Some/all of these solutions also forced a “builder” type pattern of describing options through
successive method calls, lacking a more efficient option of directly defining the data
structure. This includes preventing efficient declaration of a static
/const
set.
Design
In C programming, the common getopt
and getopt_long
functions have, for a long time, served
to assist in this area. This library was inspired by them and designed as a similar fundamental
and broadly applicable assistant.
The basic premise of usage is simple:
- Provide the processing function with a description of available options along with the input arguments to be processed, and it returns the results of its analysis.
- You can then work through this analysis to respond as applicable: Output error information if the user made a mistake; output help/usage information if requested; store state information from recognised flag type options; and store data (converting values as necessary) from non-options and recognised “with data arg” options.
- Proceed on with whatever your program was designed to do.
Differences to the old getopt
/getopt_long
C solution include:
- All processing can be done in one go, rather than with recursive function calls.
- Use of static global variables for “position” tracking is avoided.

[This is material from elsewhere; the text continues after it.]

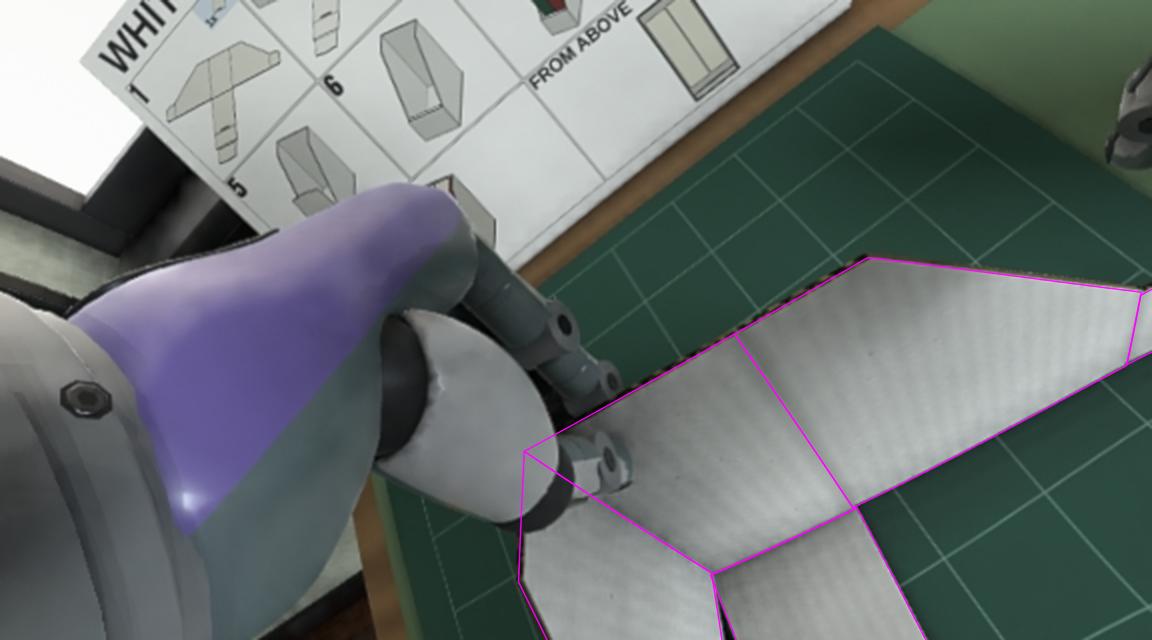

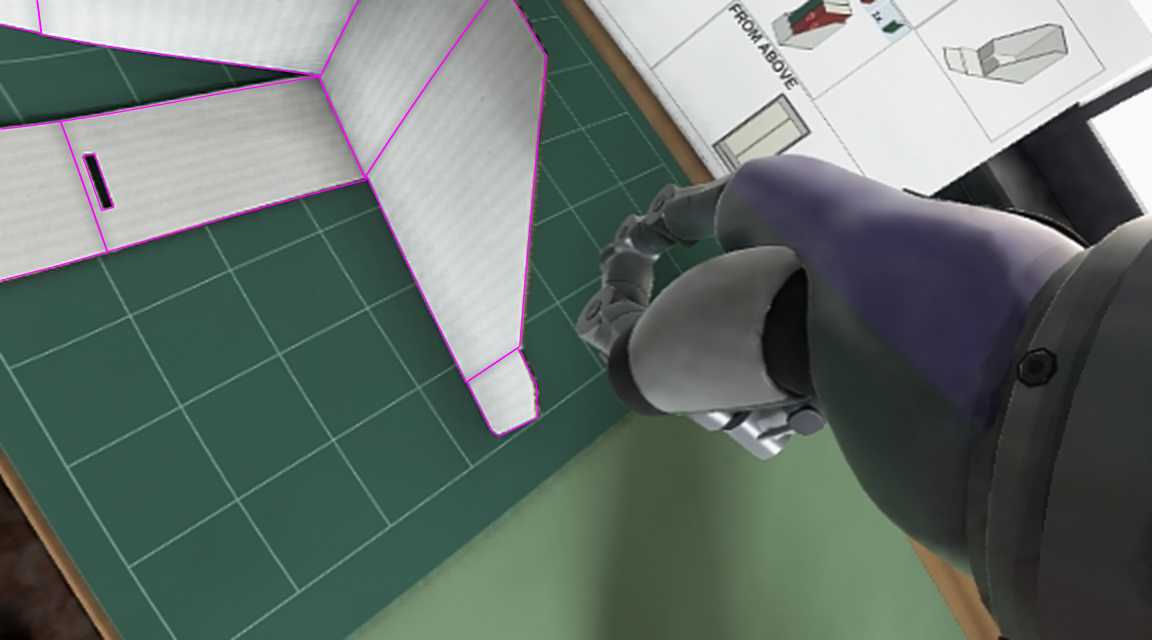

- Non-options are not shuffled to the end of the list, unlike the default behaviour of
getopt
. - The “convenience” functionality of
-W foo
being treated as--foo
is not supported (unnecessary complexity).
Mismatch suggestions
This library does not (currently) itself provide any suggestion mechanism for failed option matches - i.e. the ability to take an unmatched long option and pick the most likely of the available options that the user may have actually meant to use, to suggest to them when reporting the error. There is nothing however stopping users of this library from running unmatched options through a third-party library to obtain the suggestion to display.
Crate name origins
The gong
crate name was chosen in homage to the venerable C getopt
, and can be considered a
“next-gen” solution for people moving to the Rust programming language.
Get-Opt Next-Gen →
gong
Hopefully this crate will become as common and universally adopted as getopt
in C code.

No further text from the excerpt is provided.